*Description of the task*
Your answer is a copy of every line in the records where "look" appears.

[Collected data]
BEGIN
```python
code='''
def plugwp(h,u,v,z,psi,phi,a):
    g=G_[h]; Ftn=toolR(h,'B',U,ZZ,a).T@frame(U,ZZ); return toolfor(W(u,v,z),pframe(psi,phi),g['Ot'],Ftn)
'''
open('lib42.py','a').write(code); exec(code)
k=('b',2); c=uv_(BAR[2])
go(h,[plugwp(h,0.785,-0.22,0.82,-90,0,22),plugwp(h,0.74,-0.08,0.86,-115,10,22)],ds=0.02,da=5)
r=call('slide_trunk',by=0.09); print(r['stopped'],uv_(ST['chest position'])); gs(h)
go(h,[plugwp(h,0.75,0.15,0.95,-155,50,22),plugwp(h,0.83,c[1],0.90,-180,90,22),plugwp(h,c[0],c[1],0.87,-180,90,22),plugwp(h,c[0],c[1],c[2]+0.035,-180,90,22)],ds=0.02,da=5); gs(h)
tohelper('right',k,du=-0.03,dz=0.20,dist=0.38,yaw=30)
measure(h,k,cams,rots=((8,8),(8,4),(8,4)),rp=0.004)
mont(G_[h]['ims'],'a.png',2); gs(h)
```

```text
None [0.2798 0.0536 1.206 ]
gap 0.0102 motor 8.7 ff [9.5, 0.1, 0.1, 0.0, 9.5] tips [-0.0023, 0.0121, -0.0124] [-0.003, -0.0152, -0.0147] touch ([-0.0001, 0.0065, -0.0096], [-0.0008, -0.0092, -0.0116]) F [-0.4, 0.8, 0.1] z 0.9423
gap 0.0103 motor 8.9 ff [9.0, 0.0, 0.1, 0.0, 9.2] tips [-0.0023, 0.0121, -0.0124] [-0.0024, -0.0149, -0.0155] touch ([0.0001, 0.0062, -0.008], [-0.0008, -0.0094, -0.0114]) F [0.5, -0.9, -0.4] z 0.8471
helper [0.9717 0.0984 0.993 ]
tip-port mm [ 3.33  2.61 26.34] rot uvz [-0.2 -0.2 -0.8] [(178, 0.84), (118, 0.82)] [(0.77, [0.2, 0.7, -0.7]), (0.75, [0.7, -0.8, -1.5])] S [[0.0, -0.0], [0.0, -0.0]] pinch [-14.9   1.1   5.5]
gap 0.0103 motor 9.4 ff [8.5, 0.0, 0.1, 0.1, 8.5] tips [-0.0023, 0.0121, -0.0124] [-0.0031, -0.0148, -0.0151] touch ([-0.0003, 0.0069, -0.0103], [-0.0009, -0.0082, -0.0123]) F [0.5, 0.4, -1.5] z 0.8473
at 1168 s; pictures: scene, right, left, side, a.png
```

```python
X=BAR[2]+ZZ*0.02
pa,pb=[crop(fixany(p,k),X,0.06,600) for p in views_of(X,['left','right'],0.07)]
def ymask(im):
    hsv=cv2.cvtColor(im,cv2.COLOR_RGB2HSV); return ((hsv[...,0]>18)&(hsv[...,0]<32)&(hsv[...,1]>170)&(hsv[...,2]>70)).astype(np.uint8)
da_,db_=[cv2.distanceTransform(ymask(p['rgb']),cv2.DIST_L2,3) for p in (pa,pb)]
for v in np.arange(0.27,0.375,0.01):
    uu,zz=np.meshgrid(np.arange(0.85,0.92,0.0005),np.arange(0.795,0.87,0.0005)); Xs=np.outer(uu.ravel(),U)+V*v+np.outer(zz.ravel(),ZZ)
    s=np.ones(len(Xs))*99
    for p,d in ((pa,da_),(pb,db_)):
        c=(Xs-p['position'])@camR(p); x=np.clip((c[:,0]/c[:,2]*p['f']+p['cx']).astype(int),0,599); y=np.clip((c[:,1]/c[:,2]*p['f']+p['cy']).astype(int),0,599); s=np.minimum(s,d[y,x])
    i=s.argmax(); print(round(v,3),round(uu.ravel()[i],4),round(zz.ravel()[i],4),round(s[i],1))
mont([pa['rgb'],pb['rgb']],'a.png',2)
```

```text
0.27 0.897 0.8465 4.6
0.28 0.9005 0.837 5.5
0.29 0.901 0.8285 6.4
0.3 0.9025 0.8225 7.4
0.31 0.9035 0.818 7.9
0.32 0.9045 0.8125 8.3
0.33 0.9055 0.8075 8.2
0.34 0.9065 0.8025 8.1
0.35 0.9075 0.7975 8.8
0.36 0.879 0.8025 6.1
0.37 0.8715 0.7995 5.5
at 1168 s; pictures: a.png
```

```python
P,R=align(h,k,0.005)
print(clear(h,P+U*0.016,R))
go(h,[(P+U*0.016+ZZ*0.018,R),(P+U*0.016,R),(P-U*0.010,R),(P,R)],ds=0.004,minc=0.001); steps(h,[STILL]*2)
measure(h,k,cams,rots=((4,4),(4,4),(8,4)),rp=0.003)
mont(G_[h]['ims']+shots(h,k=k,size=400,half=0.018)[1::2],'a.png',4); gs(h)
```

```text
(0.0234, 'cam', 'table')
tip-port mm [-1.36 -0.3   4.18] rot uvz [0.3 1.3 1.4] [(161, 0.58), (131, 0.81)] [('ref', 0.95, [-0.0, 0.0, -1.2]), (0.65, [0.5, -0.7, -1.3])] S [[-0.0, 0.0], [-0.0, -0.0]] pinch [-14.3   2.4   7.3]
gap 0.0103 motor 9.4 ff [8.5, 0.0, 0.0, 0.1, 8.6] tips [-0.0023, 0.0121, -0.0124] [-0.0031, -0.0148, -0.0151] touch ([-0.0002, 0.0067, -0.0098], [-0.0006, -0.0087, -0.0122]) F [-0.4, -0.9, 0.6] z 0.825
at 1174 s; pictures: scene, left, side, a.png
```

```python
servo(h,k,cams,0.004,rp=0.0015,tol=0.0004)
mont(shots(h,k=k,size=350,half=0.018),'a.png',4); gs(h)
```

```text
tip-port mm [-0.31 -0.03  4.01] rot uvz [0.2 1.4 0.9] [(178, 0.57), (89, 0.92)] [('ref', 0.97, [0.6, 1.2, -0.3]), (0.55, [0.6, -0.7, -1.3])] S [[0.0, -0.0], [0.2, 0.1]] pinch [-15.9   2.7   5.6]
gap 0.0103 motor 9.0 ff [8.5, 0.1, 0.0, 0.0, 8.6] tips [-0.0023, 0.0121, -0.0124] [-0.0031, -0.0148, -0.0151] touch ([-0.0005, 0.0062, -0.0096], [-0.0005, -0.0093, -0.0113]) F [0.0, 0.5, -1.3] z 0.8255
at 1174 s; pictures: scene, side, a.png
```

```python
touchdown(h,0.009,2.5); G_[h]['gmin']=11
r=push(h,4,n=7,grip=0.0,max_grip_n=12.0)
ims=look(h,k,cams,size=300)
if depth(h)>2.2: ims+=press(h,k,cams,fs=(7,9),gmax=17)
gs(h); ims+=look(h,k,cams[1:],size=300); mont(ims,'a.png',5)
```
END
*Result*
ims=look(h,k,cams,size=300)
gs(h); ims+=look(h,k,cams[1:],size=300); mont(ims,'a.png',5)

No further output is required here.